Die Sehnsucht nach Natur, Sinn und körperlicher Arbeit zieht zunehmend Menschen aus ganz unterschiedlichen Lebenswelten auf die Almen. In den letzten zehn Jahren ist die Zahl der registrierten Hirten und Hirtinnen in Österreich von 544 auf 716 gestiegen – viele von ihnen Quereinsteiger ohne landwirtschaftlichen Hintergrund.
Zurück zur Erde – mit System
Am landwirtschaftlichen Bildungszentrum Litzlhof in Kärnten endete diese Woche erneut ein Grundkurs für angehende Hirtinnen und Hirten. Die Teilnehmer:innen lernen dort nicht nur, wie man Zäune repariert oder Kühe zäumt, sondern auch Grundlagen der Tiergesundheit und Pflanzenkunde. Aktuell wird noch mit Attrappen geübt – wegen der Maul- und Klauenseuche –, doch schon im Sommer könnte es für viele ernst werden.
Josef Obweger, Lehrer an der Schule und Obmann des Kärntner Almwirtschaftsvereins, betont die Bedeutung solcher Kurse: „Es ist wichtig, ein realistisches Bild zu vermitteln. Die Alm ist kein romantischer Rückzugsort – sie ist ein Ort intensiver, körperlicher Arbeit. Aber es ist eine Arbeit, die erfüllt.“
Berufung statt Beruf: Neue Lebenswege über den Wolken
Ein typisches Beispiel: Ingmar Brüssow, Ingenieur aus München, ist einer der Teilnehmer. „Ich bin gerade an einem Punkt im Leben, an dem ich neue Wege ausprobieren will“, sagt er. Seine Liebe zu den Bergen und die Erfahrung als privater Alm-Pächter im Zillertal hätten ihn zum Kurs geführt. Besonders faszinierend sei für ihn der Umgang mit den Tieren – wie man durch Berührung und Ruhe sogar ein Kalb beruhigen könne.
Immer mehr Teilnehmende wie Brüssow kommen nicht aus der Landwirtschaft. Viele entdecken über Plattformen wie das Ländliche Fortbildungsinstitut Kärnten (LFI) den Einstieg in das Almleben.
Wirtschaftlicher Alltag auf der Alm
Doch nicht jede Alm kann sich eine:n eigene:n Hirten oder Hirtin leisten. „Über 60 Prozent der Almen haben weniger als 20 Tiere“, erklärt Obweger, „da zahlt sich das oft wirtschaftlich nicht aus.“ Größere Almen werden meist von Agrargemeinschaften betrieben, die gezielt über Vermittlungsbörsen nach Personal suchen.
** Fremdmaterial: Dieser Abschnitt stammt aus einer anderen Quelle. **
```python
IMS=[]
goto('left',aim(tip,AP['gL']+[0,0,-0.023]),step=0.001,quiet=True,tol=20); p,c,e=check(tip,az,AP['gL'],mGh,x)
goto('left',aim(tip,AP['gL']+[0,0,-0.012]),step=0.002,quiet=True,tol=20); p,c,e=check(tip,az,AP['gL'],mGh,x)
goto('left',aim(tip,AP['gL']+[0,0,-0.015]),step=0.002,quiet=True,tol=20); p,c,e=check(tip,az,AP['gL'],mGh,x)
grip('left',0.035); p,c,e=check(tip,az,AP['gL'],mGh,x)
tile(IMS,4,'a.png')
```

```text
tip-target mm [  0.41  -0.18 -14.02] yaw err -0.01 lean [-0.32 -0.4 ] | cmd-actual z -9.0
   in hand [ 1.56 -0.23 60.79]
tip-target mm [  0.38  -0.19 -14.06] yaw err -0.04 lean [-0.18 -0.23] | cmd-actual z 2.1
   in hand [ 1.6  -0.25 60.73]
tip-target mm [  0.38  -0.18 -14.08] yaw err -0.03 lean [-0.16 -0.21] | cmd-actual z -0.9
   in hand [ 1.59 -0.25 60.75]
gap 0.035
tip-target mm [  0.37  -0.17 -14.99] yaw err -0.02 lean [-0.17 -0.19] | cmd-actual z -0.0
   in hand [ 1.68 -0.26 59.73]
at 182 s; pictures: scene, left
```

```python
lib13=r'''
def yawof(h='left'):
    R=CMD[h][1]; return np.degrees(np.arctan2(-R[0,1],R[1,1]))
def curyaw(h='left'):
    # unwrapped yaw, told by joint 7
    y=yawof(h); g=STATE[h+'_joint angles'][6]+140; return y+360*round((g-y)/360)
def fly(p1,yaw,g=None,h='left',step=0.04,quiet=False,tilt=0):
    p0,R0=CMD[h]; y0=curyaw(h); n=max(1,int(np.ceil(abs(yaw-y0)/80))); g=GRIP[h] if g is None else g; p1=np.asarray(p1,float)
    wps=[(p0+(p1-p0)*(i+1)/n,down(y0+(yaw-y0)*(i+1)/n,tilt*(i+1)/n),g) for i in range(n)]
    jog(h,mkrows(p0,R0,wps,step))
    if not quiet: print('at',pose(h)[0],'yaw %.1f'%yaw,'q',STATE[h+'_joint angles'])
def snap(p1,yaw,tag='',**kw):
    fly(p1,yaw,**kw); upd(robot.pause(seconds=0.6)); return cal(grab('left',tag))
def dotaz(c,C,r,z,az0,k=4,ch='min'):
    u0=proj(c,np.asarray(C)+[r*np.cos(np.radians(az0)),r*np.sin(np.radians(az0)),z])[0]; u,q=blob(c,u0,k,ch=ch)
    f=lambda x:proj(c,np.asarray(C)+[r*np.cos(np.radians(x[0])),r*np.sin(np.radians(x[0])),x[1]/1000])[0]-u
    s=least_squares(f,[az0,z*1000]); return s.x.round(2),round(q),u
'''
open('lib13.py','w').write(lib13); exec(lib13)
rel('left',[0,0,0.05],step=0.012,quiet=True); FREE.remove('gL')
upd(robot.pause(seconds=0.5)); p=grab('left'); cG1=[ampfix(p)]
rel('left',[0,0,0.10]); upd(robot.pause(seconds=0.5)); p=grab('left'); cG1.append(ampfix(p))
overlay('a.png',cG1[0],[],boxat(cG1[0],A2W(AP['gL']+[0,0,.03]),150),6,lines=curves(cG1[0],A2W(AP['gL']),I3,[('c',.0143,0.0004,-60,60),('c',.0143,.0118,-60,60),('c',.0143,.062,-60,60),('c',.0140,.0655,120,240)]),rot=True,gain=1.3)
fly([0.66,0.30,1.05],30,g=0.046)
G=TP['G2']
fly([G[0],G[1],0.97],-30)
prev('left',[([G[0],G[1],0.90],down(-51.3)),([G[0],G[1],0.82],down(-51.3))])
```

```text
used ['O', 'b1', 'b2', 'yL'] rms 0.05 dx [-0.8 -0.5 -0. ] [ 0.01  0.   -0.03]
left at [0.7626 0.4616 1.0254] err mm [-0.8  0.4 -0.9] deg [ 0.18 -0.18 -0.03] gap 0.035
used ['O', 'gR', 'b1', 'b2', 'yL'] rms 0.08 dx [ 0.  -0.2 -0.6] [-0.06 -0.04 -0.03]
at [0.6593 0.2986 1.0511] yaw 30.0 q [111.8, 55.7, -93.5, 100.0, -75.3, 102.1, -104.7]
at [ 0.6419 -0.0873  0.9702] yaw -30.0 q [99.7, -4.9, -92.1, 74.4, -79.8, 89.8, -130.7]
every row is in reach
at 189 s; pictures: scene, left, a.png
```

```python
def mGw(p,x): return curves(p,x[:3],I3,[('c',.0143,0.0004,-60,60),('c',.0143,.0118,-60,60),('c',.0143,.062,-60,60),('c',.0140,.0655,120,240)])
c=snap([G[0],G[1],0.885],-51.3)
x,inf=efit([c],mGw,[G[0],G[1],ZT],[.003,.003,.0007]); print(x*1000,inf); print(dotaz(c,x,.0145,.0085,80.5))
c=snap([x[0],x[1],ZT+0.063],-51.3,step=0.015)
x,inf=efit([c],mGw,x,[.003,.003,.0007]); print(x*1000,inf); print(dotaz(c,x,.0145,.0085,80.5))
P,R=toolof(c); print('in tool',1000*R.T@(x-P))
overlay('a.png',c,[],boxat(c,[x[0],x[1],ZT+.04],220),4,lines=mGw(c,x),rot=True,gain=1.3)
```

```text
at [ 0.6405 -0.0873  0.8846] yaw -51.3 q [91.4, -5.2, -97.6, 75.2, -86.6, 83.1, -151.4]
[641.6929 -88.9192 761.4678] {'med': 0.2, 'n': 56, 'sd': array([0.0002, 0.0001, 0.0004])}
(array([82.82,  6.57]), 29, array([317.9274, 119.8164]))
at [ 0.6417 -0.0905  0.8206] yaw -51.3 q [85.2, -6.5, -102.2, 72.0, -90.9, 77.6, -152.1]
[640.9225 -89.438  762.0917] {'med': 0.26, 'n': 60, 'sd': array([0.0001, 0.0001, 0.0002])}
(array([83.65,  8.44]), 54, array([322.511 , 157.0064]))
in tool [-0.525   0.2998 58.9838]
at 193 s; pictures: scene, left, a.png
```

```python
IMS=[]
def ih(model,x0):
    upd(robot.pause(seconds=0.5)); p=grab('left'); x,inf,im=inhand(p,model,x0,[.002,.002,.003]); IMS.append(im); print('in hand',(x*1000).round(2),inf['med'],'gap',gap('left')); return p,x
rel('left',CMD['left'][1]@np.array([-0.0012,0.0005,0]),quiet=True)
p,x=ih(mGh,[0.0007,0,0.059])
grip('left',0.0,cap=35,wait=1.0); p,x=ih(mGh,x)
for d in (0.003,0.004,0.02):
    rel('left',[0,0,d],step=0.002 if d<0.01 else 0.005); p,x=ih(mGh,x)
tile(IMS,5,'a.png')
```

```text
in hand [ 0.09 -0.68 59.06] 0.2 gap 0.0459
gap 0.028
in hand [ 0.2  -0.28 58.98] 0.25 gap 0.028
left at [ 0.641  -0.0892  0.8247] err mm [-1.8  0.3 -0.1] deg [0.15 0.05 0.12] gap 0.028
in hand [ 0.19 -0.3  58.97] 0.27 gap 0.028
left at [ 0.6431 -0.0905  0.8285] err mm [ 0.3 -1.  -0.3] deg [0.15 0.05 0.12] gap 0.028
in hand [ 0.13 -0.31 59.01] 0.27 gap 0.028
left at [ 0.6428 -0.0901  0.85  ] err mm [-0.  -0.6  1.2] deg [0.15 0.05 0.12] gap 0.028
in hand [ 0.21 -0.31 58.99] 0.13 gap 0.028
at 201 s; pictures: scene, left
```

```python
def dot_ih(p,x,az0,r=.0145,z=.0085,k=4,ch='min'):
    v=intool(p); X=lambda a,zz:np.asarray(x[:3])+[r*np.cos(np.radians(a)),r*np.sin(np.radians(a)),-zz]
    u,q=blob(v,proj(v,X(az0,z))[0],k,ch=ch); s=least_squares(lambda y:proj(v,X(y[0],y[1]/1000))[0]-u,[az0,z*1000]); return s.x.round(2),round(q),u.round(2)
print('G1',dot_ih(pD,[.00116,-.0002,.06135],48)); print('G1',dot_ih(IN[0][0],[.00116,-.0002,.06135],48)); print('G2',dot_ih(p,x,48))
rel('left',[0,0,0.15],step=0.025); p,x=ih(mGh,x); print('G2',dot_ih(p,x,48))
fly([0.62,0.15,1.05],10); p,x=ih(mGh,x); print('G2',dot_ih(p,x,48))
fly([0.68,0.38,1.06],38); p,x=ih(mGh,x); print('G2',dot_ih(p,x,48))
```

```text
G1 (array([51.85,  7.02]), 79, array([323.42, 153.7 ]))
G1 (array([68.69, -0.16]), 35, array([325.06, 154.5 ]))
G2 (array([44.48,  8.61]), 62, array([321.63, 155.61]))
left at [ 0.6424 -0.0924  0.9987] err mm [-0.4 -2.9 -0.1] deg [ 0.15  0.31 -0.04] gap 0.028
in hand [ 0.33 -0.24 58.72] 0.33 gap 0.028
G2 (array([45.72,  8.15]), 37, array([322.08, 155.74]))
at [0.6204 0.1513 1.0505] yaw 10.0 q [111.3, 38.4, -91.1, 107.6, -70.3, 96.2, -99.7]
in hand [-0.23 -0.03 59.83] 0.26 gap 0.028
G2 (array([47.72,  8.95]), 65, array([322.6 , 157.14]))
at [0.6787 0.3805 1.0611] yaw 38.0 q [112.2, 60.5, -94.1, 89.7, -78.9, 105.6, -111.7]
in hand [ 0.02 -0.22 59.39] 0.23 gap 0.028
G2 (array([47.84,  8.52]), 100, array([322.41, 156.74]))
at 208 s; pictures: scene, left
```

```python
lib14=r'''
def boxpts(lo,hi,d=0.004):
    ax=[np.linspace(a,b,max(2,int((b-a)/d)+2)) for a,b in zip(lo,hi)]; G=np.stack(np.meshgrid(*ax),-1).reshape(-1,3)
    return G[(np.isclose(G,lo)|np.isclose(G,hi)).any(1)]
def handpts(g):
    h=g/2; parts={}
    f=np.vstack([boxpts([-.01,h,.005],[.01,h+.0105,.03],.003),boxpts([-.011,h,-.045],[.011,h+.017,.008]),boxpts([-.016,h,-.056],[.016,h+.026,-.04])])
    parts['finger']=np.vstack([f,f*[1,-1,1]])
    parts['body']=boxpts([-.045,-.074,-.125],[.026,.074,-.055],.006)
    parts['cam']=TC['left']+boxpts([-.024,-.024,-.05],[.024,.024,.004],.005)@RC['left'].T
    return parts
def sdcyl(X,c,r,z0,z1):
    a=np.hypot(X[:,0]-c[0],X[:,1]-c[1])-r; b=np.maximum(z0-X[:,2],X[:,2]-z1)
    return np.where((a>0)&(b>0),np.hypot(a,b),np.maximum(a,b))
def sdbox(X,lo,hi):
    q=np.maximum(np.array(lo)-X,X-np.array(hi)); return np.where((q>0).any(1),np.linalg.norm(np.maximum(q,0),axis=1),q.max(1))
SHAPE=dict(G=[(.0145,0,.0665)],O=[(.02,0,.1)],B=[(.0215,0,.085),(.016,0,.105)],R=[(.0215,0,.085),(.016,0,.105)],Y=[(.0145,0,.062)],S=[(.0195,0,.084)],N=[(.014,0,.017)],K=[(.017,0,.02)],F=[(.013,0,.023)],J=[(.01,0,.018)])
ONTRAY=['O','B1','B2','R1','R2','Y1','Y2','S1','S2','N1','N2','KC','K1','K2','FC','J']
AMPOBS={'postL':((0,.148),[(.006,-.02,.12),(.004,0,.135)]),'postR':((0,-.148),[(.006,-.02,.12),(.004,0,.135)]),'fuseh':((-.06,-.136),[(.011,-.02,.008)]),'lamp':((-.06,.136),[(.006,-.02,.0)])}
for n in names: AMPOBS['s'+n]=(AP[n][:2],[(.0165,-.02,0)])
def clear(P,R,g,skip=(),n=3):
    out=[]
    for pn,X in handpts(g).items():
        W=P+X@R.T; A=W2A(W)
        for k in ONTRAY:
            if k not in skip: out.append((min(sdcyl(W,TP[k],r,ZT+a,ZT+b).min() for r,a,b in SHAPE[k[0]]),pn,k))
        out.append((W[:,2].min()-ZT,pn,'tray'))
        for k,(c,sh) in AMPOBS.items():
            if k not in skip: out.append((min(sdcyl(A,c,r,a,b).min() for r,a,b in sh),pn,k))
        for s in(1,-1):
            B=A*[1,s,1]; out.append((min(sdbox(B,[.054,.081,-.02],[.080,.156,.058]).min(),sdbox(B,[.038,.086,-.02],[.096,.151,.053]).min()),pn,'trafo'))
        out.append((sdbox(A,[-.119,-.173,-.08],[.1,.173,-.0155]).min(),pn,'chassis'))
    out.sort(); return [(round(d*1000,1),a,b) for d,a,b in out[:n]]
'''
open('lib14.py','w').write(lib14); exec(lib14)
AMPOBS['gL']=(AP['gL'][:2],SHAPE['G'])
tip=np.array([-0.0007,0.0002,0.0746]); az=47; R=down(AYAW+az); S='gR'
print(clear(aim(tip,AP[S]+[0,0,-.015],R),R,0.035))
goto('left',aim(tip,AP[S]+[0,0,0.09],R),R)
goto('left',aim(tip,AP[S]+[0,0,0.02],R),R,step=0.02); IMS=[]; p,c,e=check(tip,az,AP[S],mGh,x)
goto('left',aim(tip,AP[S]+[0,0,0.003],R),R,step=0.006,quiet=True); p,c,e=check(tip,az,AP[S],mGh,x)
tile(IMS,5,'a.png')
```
Wölfe, Wildnis und Wirklichkeit
Auch der Wolf ist ein Thema, das den Alltag auf der Alm zunehmend prägt. Während der Tierschutz Verein Kritik an Abschussregelungen übt, sieht Obweger in der Behirtung keine realistische Alternative: „Es fehlt schlicht an den Kapazitäten.“ Eine dauerhafte Präsenz auf jeder Alm sei personell nicht leistbar.
Fazit: Zwischen Hirtenschule und Hirtenromantik liegt eine Welt harter Arbeit – aber auch tiefer Sinnhaftigkeit. Wer bereit ist, früh aufzustehen, Verantwortung zu übernehmen und mit Natur und Tier zu leben, findet auf der Alm mehr als nur Auszeit: eine Lebensentscheidung.